If you were a POW in World War 2, what happened to your career? Did your checks get sent to family? Were you frozen at the same rank?

by Abide_Dude

As a follow up- How did this differ from POWs in WW1 (which I would suspect would be similar) or a wildly different conflict such as the America-Vietnam War?

Hamilton5M

WWII: War Claims Commission

In the United States, payments to WWII POWs and internees were made by the War Claims Commission (WCC), which was established by the War Claims Act of 1948 (50 U.S.C. App. 2001 et seq.). Under Section 12 of the War Claims Act, German and Japanese assets seized by the United States after December 17, 1941, under the Trading with the Enemy Act of October 6, 1917, (40 Stat. 411) as amended, were to be liquidated and placed in a War Claims Fund created on the books of the U.S. Treasury.
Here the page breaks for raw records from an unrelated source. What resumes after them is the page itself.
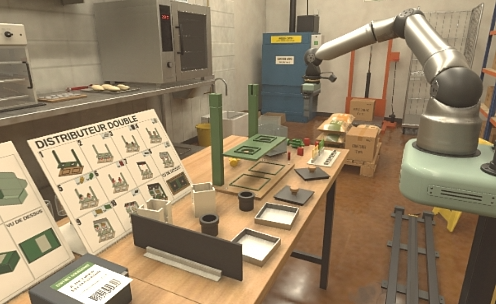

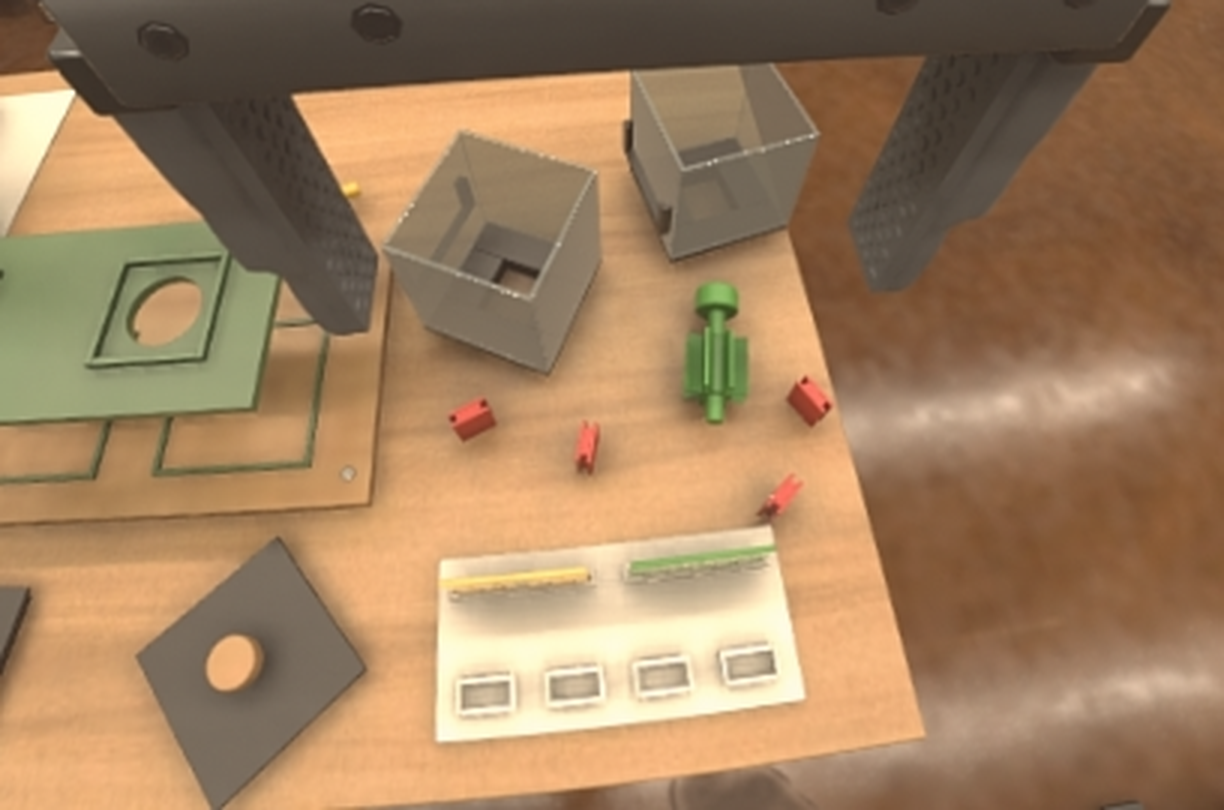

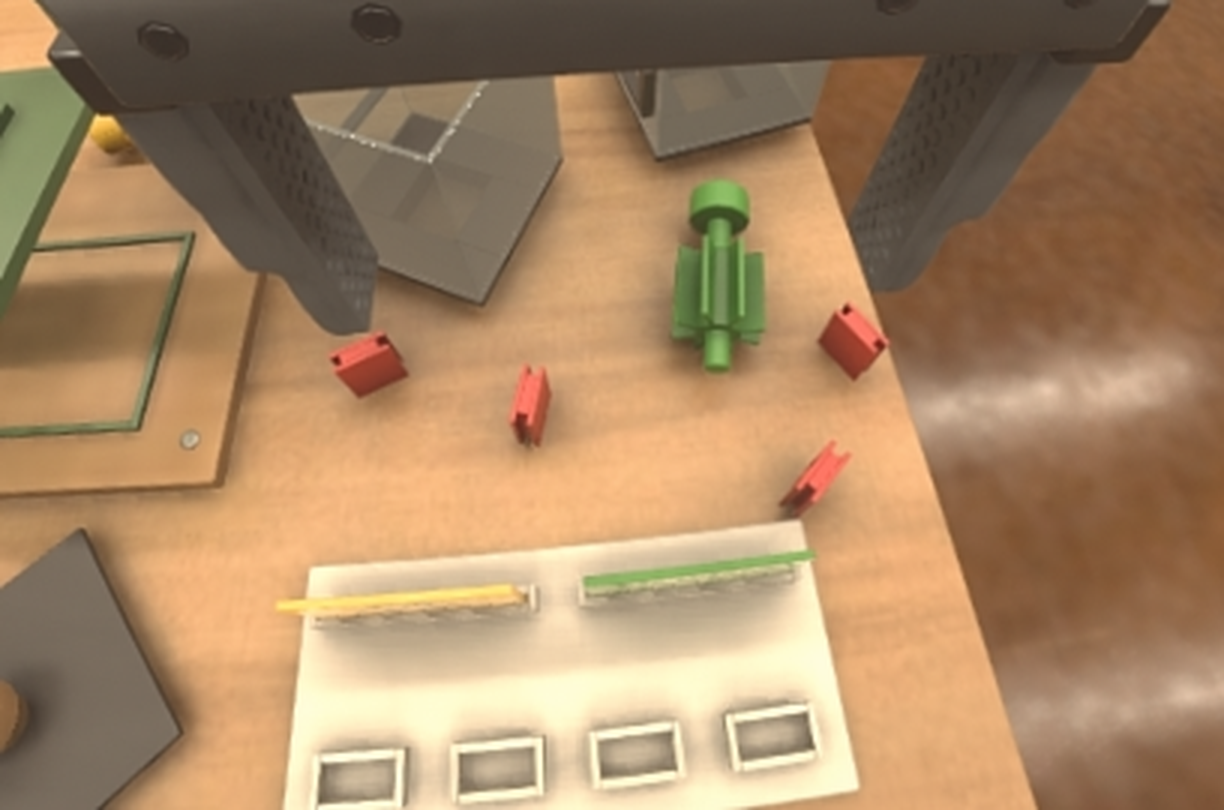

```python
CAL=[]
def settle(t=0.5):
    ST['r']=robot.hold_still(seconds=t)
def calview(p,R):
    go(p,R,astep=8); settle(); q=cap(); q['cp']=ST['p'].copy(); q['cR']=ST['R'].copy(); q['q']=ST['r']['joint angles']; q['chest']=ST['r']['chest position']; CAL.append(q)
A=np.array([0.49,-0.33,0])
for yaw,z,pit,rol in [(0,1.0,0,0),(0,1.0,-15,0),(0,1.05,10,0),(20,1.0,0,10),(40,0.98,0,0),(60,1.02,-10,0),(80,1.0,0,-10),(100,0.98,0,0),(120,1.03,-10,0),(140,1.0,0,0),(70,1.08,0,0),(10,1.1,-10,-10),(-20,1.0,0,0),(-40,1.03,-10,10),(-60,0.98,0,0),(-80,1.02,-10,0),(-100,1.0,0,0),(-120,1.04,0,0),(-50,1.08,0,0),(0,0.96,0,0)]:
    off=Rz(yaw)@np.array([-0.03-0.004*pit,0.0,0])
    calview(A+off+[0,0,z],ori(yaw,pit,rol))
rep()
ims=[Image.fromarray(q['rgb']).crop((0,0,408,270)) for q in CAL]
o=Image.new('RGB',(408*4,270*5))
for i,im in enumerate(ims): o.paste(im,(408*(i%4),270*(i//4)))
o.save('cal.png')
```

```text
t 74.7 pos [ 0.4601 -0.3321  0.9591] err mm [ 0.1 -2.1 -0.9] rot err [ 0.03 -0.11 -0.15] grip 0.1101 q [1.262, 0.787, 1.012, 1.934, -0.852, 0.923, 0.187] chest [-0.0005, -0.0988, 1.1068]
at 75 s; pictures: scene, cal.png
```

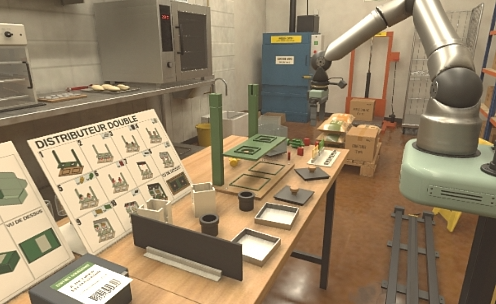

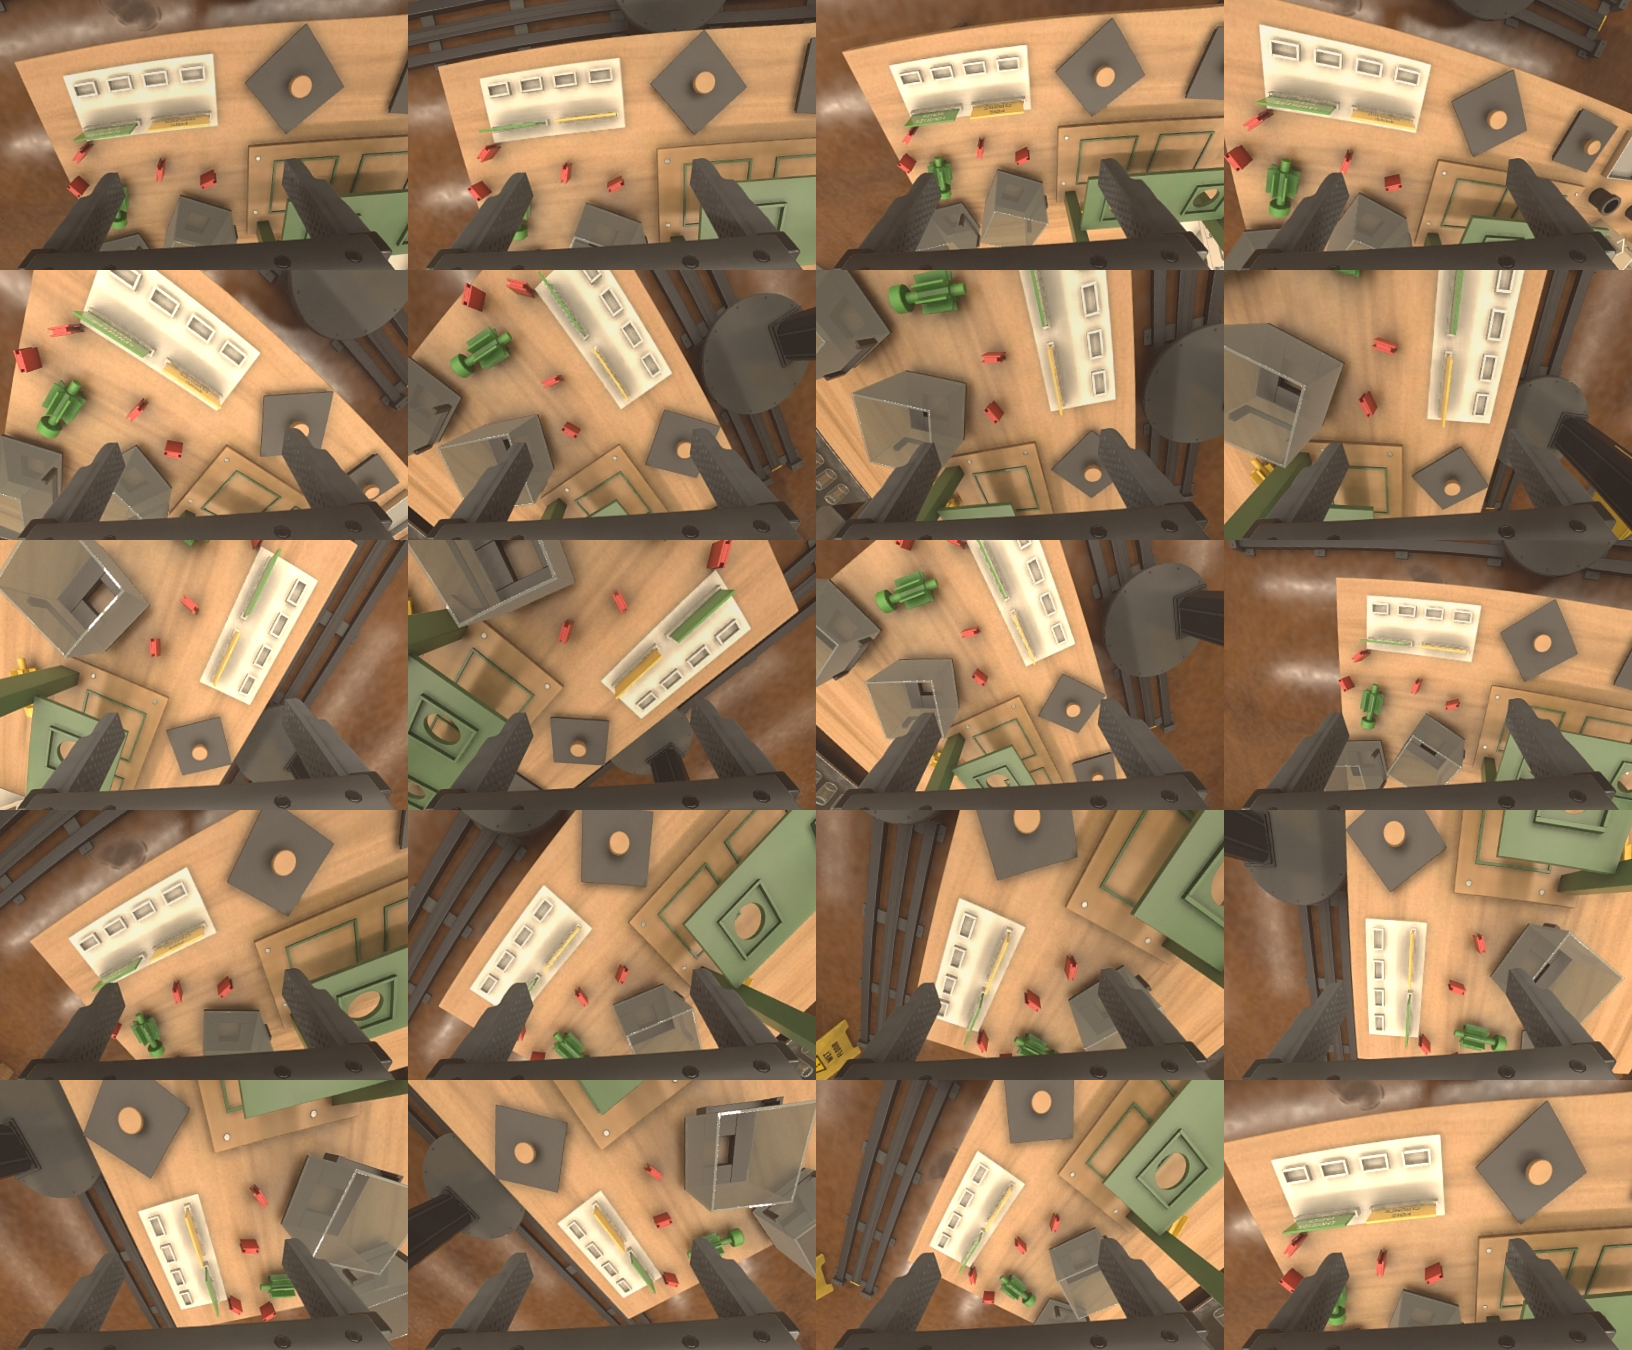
According to 1959 testimony by the head of the Foreign Claims Settlement Commission, the total amount of these liquidated assets amounted to $228,750,000.15 The 1952 amendments to the War Claims Act (P.L. 303, 66 Stat. 47, 49 [1952]), designated April 9, 1953, as the last day for the Commission to receive claims relative to WWII, and WCC programs were completed on March 31, 1955.

The War Claims Act of 1948, or Public Law 80-896 (62 Stat. 1240; 50 U.S.C.) is a United States federal law passed by the 80th United States Congress on July 3, 1948. It created the War Claims Commission to adjudicate claims and pay out compensation to American prisoners of war and civilian internees of World War II.[1] It authorized ten prisoner of war and civilian internee compensation programs, and four war damage and loss compensation programs. Payments and administrative expenses for all but three of the programs were paid by the liquidation of Japanese and German assets seized by the U.S. after World War II.[2] Payments to prisoners of war were at the rate of US$1 to $2.50 per day of imprisonment, payments to civilian internees of Japan amounted to $60 for each month of internment. Civilians were also eligible for compensation for disability or death. The act did not authorize compensation for civilian internees held by Germany.[1]


TLDR; The compensation was $1.00- 2.50 a day, or $13-33 a day adjusted for inflation.

Pay for an infantryman (private) was $500 a year, so that gives you a comparison.

http://www.usmm.org/barrons.html

http://www.history.navy.mil/library/online/usprisoners_japancomp.htm

https://en.wikipedia.org/wiki/War_Claims_Act_of_1948

L3D
grshirley

Would be curious if anyone had information on this from an Australian perspective as well.

My grandfather's family was told he had been killed as a POW in 1941 but turned out he survived until mid 1945 before dying. The paperwork must have been a nightmare.